Thanks for this information. It is very helpfful to me. One Word stands out. It is the name of San Marco de "Apalache" at Pennsacola. de preceeding a word indicates "Of" Is this the root name of Appalachian Mts, and the Applachain area? Does anyone know? It is intriguing as Pensacola is on the gulf coast. Though some might consider it the tail in of the Appalachian. Tallahassee is hilly, some steep hills, and is not that far from the San Marcas fort. Dr. Bob!

----- Original Message ----
From: ljcrain <>
Sent: Wednesday, December 14, 2005 12:33:31 AM
Subject: [Melungeon] Spanish Presence in North America

I don't think Helen's statement "Thousands and thousands of Spanish" is an exaggeration. One Spanish colony alone had almost 4,000 mixed blood people.

Janet Crain


At the same time the rival Spanish were penetrating the continent from the south, hoping to find rich cities or a sea lane to China. Francisco Coronado, spurred on by the report of Álvar Cabeza de Vaca, explored the southwest as far north as Kansas (1540-1542), and Juan Cabrillo and Bartolomé Ferrelo sailed north along the California coast (1542-1543). Simultaneously Hernando de Soto led a large expedition through the southeastern interior, spreading disease and destruction but finding no immediate wealth (1539-1542).

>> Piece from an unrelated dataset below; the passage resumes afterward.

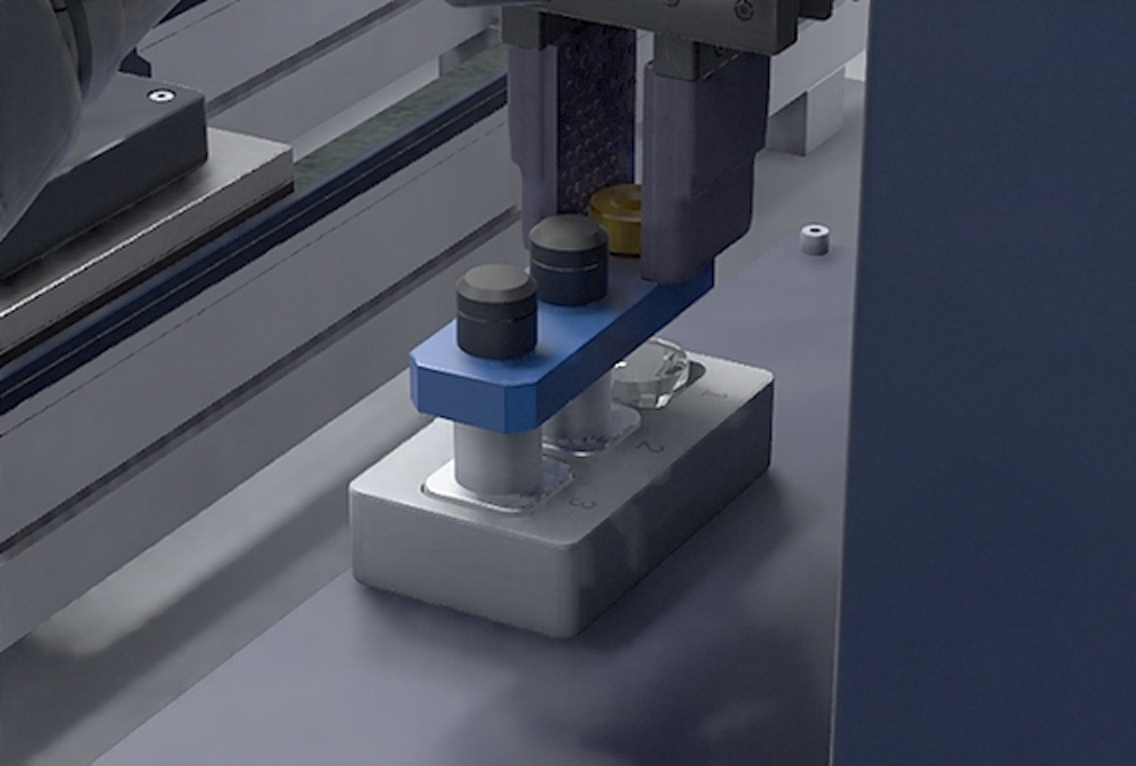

When France later placed a colony of Huguenot exiles at Fort Caroline on Florida's St. Johns River, the Spanish promptly wiped out these anti-Catholic refugees in 1565 and founded their own outpost at St. Augustine that same year.

This first permanent settlement of Europeans and Africans provided protection for the gold fleet that sailed from Havana to Spain each spring. It also provided a base for missionaries and traders who explored as far north as Appalachia and Chesapeake Bay, establishing outposts in the Sea Islands and across northern Florida. With England's creation of Carolina in the 1660s and Georgia in the 1730s, St. Augustine became a launching site for attacks on these Protestant rivals and a refuge for Indians fleeing English slaving raids and Africans escaping plantation slavery. A massive stone fort was constructed and a sizable garrison community evolved in its vicinity, exchanging goods with Caribbean ports and receiving occasional coastal traders from the English colonies eager to obtain hard currency from the Spanish. But even including the western outposts at San Marcos de Apalache and Pensacola, the multiracial Florida colony remained small; it had fewer than four thousand inhabi!
tants when ceded to the English in 1763. (Florida was returned to Spain twenty years later and finally sold to the United States in 1819.)


Much more can be found in the book; The Spanish Pioneers in United States History by Eloy J. Gallegos.